Morse v. Powers

45 Vt. 300 | Vt. | 1873

The opinion of the court was delivered by

Redfield, J.

This action is book account. The auditor’s report states that the plaintiff’s son, James Morse, Jr., had charge and conducted the business of the plaintiff’s store of 'goods, in Franklin, near Canada line. That there was no special agreement as to compensation for the son’s services. But it was *302“agreed that James, the son, should attend to the business of the store, and should have a support for himself and family out of the business.” Both the plaintiff and the son took goods as they wanted, from the store, for family use, and no charges were made or account kept of them. The auditor further reports that the goods were delivered by James, Jr., in payment of defendant’s services as physician in attending upon the son’s wife, and were delivered from time to time, as the services accrued; and when James, Jr. left his father’s service, he cancelled the account, by crediting on the books the defendant’s account for these professional services. The auditor finds defendant’s services necessary.

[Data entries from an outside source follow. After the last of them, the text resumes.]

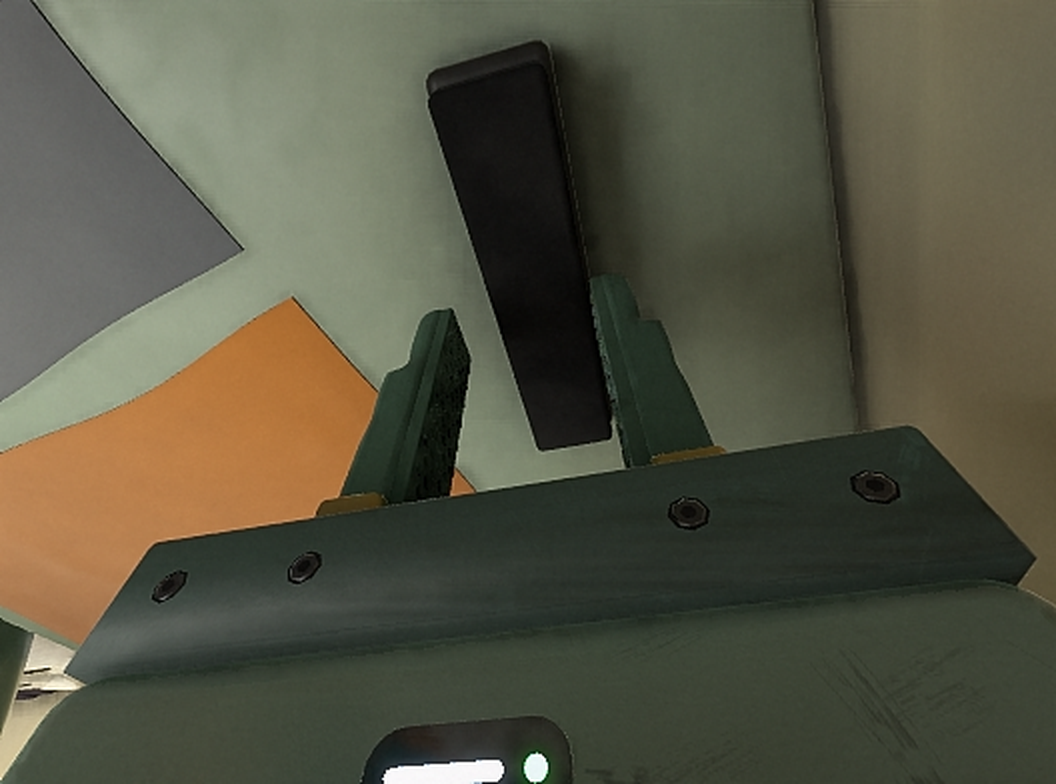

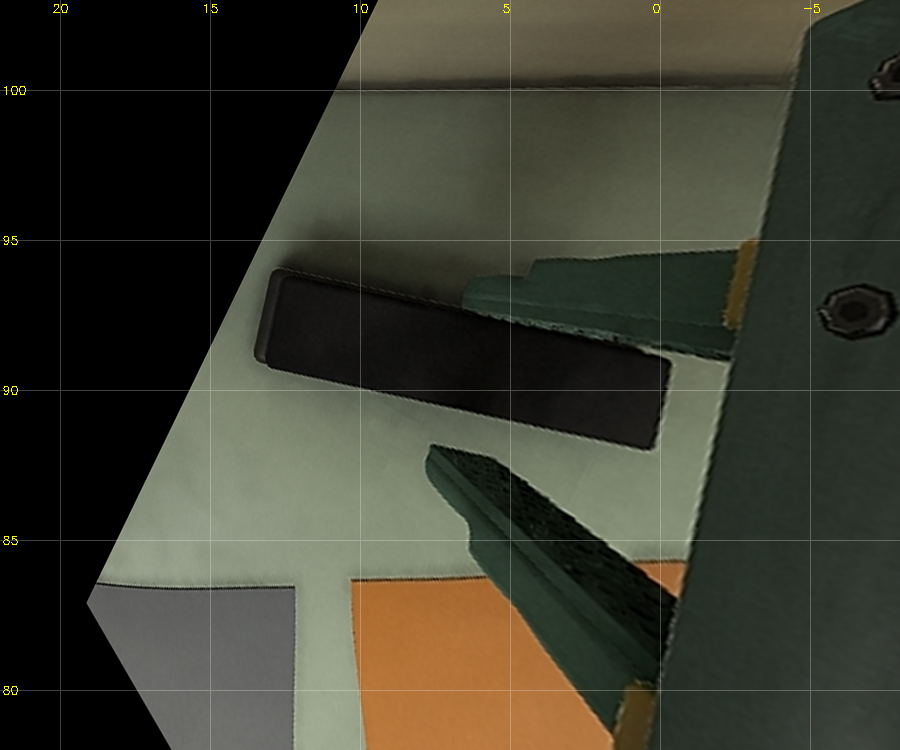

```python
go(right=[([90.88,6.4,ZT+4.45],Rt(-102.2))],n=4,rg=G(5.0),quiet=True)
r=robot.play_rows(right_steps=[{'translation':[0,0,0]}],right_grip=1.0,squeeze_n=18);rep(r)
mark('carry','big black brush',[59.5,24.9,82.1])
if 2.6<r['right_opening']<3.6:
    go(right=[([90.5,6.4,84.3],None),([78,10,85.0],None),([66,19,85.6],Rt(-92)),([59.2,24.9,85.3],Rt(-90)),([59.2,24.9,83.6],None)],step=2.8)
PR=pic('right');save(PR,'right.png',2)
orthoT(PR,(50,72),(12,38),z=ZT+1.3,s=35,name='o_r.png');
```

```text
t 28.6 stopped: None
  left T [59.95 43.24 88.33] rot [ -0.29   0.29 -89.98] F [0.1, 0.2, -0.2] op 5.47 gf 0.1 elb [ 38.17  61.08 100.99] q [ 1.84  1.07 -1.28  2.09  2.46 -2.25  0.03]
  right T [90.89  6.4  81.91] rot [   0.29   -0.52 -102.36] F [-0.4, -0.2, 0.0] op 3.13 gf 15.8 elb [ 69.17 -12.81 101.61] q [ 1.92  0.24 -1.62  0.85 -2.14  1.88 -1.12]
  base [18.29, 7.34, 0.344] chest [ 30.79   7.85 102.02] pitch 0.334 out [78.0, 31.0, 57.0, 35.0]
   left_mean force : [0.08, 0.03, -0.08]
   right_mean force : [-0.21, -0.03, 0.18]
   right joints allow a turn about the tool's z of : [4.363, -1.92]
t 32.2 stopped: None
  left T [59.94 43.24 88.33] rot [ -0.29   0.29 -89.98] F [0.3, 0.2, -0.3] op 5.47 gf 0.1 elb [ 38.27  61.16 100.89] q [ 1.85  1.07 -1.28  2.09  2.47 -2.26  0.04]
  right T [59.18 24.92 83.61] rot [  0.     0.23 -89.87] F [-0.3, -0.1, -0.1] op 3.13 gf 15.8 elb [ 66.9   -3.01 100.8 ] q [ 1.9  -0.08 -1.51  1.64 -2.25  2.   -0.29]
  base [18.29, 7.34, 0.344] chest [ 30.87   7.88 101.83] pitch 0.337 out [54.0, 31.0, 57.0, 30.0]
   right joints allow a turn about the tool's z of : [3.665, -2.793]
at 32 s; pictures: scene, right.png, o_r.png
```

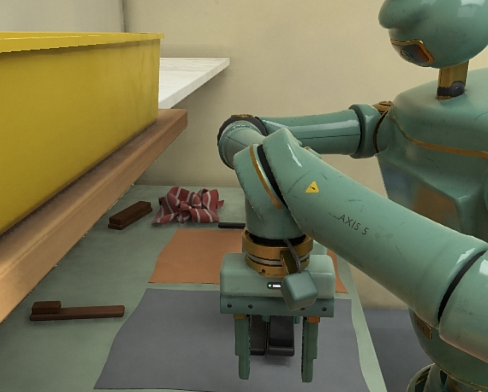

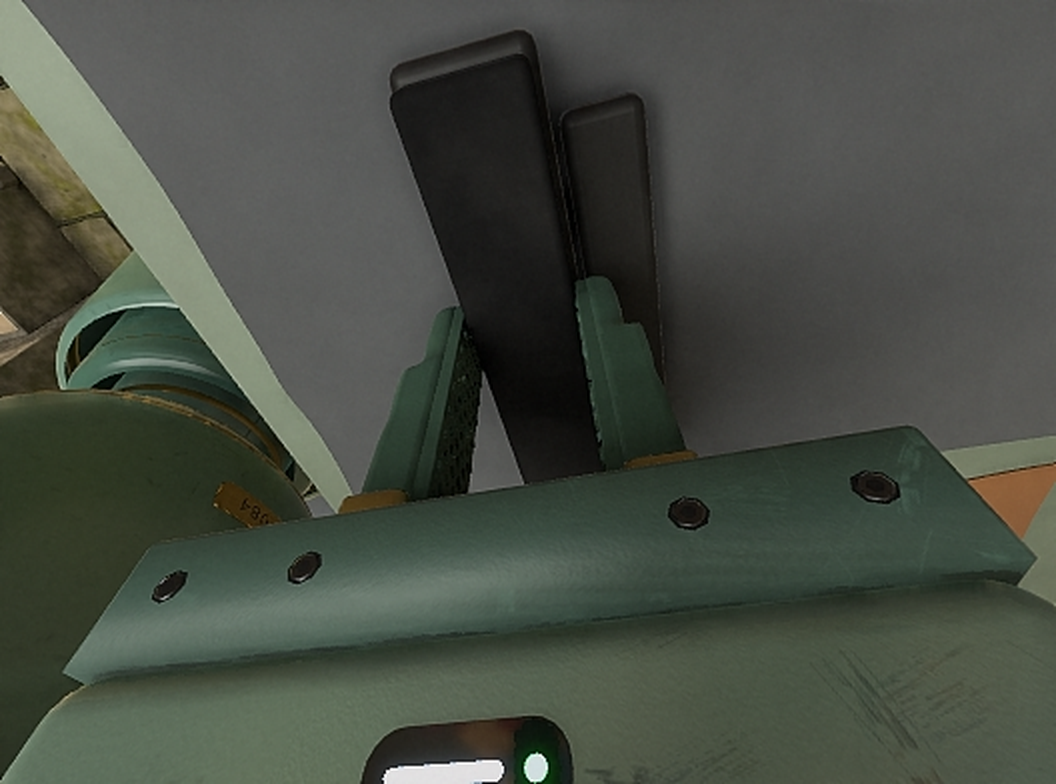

There is no doubt that the agreement at'the time the goods were delivered to the defendant, that they were received in payment of defendant’s services, was binding, as between the parties to the contract. The only question would seem to be whether James Morse, Jr. was authorized to deliver the goods in payment of his own debts.

The plaintiff agreed that the son should have “ support for himself and family, from the business” ; and he was in the habit of appropriating the goods for that purpose. Proper medical treatment to the sick, is deemed, by usage, as necessary as the provision of bread to the hungry. And, we think, the facts reported authorized the son to clothe and feed his family from the avails of the store, and, by the same means, procure “ necessary ” medical attendance to those of them that were sick.

II. The auditor finds that the defendant relied on the plaintiff’s assent to the arrangement made between James, Jr. and the defendant. The report does not state that the plaintiff expressly assented to the arrangement, but that defendant’s reliance was based on certain specific facts reported. And it seems that plaintiff was aware that the son was delivering goods to the defendant, while the services were being rendered ; that he knew James had no other means with which to pay for those services, and that he told the defendant that “his bill would have to come out of him, but he did not care about the bill if it did the woman any good.” When the auditor states that the defendant relied on the plaintiff’s assent, “based” on these facts, the natural *303construction of the language used would be, that the plaintiff expressly assented to the arrangement. They were certainly very satisfactory proof of such assent. But however this may be, we are satisfied that the agency of James, Jr., authorized him to make the arrangement with the defendant. The judgment of the county court is therefore reversed, and judgment on the report that the defendant recover of the plaintiff forty-nine dollars and thirty-six cents, and interest from the 24th of April, 1872.